I wonder how many therapists are seeing clients who are freaking out as our world spirals off its axis while (in addition to angst over trump), we worry on a global scope about the deadly nature of the corona virus. I mean, when has an entire European nation shut itself down? And on and on ...
Now, everyone’s brain floods with fearful reactiveness whenever a cough or sneeze is released just as proves true of patients, like me, whose immune systems are compromised from chemo being pumped into our bloodstreams in hopes of deactivating tumors, which prove to be one of Mother Nature’s most aggressive enemies of longevity.
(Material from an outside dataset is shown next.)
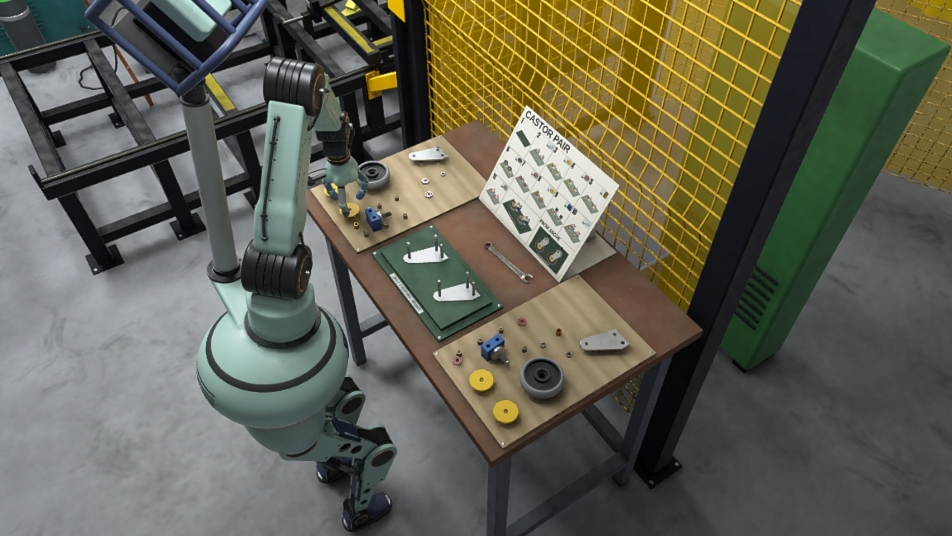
If we can’t feel happy while all of our loved ones are healthy then when will a relaxed attitude concerning everything that’s way beyond each person’s control be ours?
As soon as I get uptight, my brain has been trained to ask myself this question—can I change any aspect of this scary situation? If the answer is no then I call forth my well-practiced line of self control and while standing as near as I can to this imaginary line where my sense of self discipline adheres to logical thinking, my strength of spirit encourages my brain to inhale a healthy dose of oxygen, followed by exhaling a self steadying stream of pent up stress.
As to my heartfelt tenacity, which strengthens my spirit each time positively focused energy surges through my mind, I can feel determination inspiring my sense of wholeness to relax with the realization that I can create change for the better by consciously choosing to embrace a healthy attitude, which clears my thought processor to accept reality without freeing subconscious fear to couple up with imagination, thus transforming my brain into a cage in which a gerbil running on a wheel, gets no place fast, most especially throughout a tossed and turned night. Whew!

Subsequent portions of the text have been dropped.